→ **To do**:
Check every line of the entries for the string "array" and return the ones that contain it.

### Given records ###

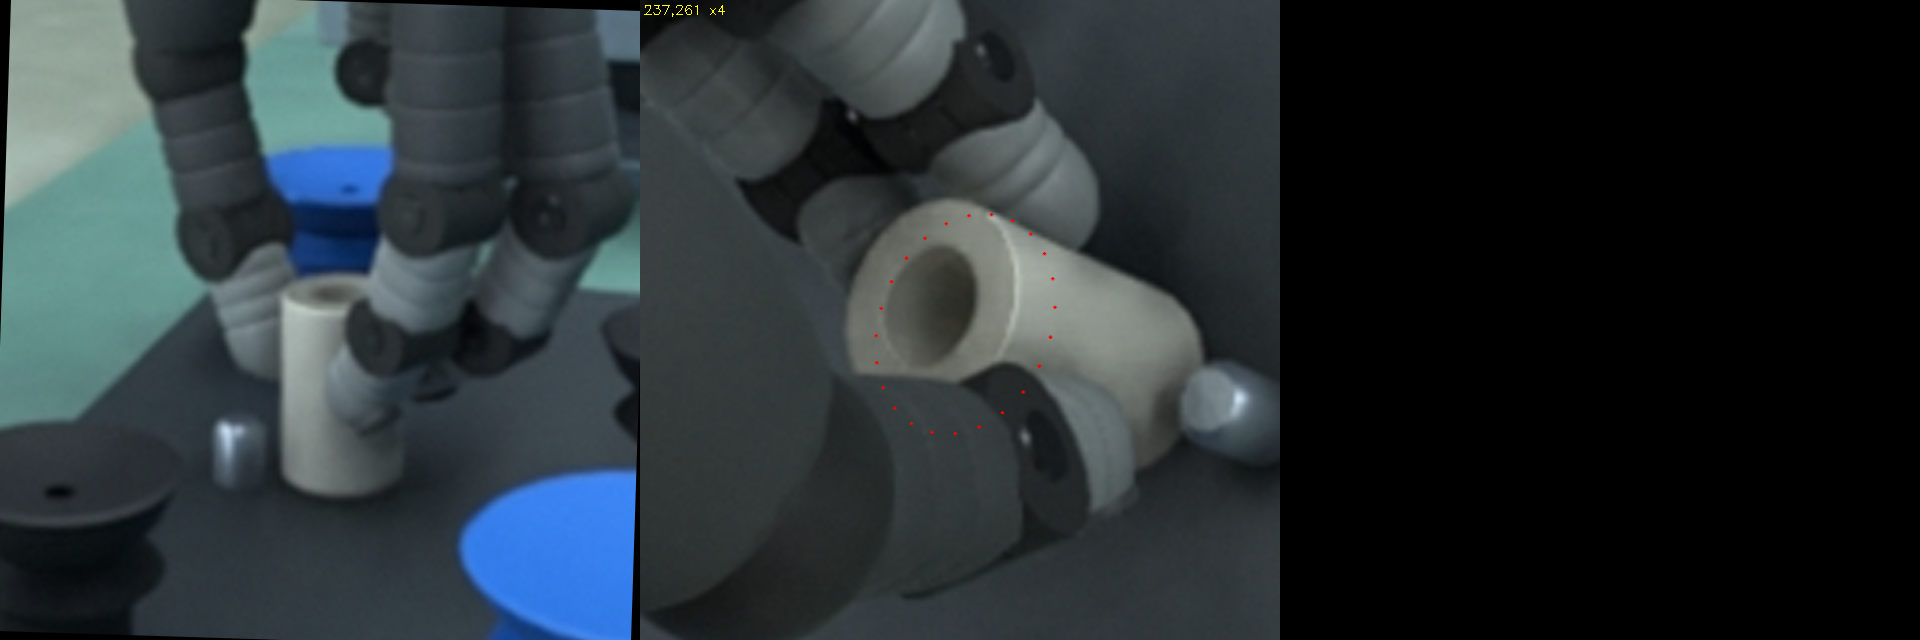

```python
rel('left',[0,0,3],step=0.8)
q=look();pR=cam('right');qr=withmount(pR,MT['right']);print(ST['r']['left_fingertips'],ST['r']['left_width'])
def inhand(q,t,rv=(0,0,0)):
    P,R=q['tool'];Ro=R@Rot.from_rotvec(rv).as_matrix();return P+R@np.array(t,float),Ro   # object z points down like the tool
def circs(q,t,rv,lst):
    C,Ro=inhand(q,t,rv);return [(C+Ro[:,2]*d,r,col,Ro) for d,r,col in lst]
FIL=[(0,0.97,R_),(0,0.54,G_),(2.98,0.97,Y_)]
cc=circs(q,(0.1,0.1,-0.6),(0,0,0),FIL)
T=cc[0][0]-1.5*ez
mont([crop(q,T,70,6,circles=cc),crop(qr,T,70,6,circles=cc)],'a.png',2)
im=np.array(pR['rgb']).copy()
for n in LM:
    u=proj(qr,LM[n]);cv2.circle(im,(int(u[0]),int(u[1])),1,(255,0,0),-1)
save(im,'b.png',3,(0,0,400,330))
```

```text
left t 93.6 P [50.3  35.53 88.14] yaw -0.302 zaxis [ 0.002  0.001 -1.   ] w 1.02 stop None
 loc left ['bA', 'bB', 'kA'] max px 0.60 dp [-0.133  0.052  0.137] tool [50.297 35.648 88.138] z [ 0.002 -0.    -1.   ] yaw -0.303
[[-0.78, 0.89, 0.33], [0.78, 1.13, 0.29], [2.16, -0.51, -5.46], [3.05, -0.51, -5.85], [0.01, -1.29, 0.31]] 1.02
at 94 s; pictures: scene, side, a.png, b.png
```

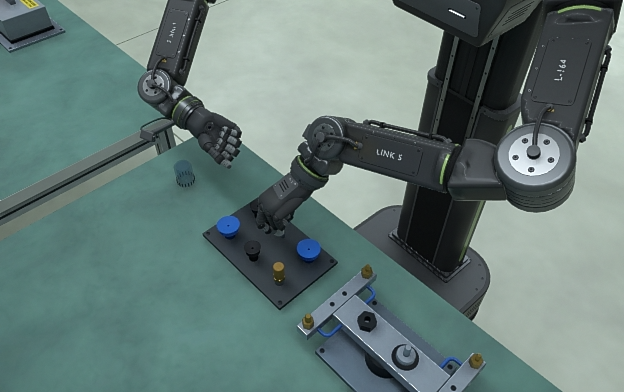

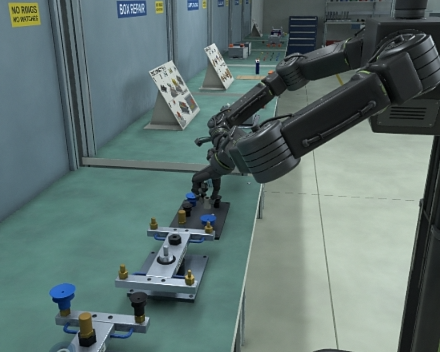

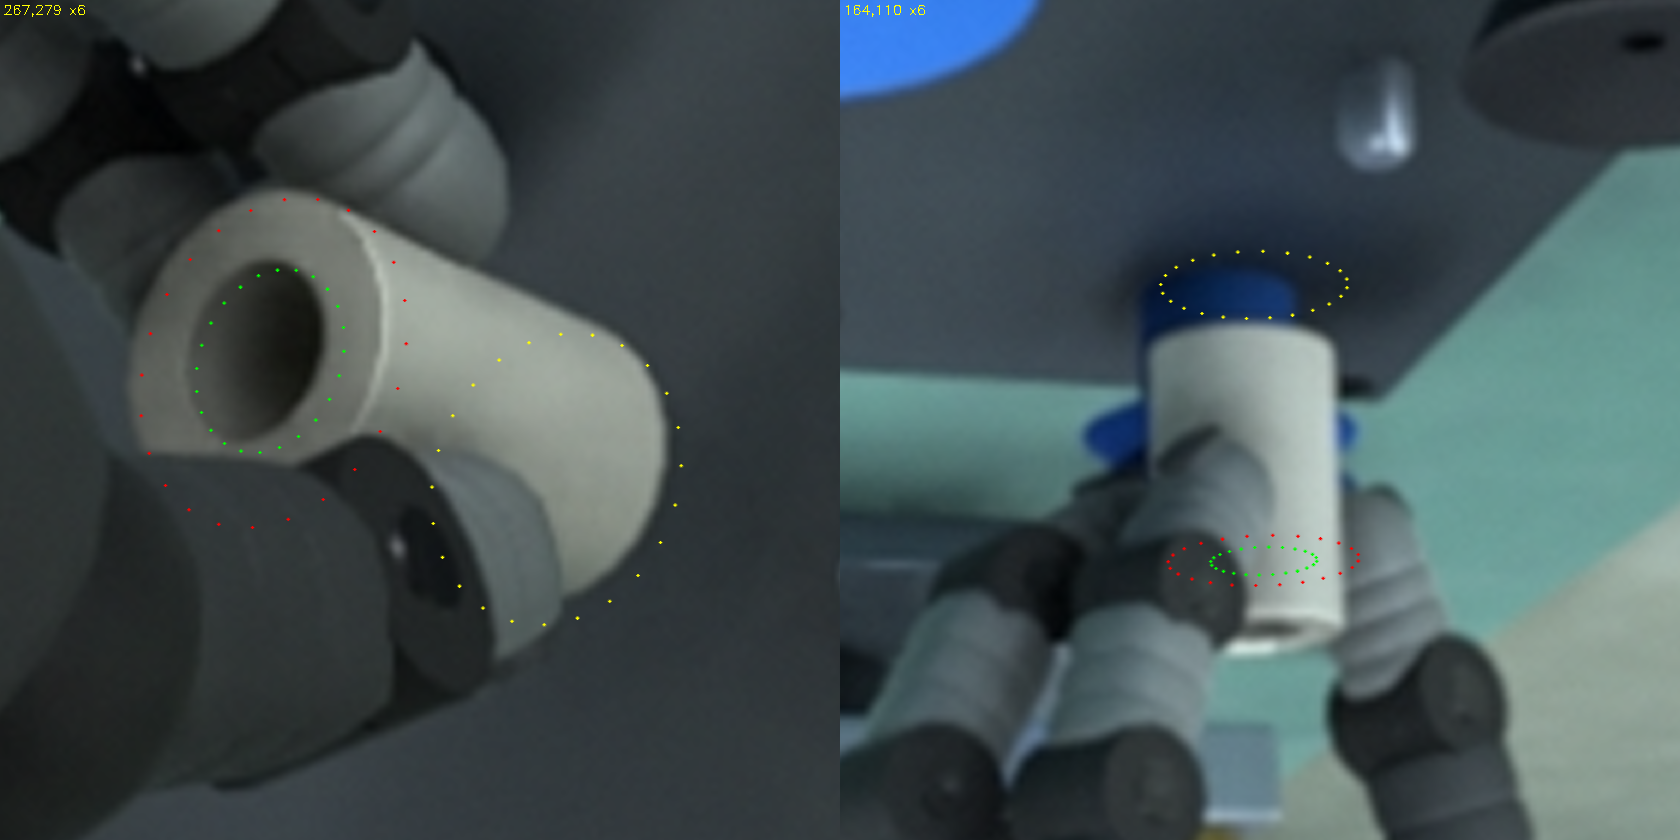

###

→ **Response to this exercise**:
    P,R=q['tool'];Ro=R@Rot.from_rotvec(rv).as_matrix();return P+R@np.array(t,float),Ro   # object z points down like the tool
im=np.array(pR['rgb']).copy()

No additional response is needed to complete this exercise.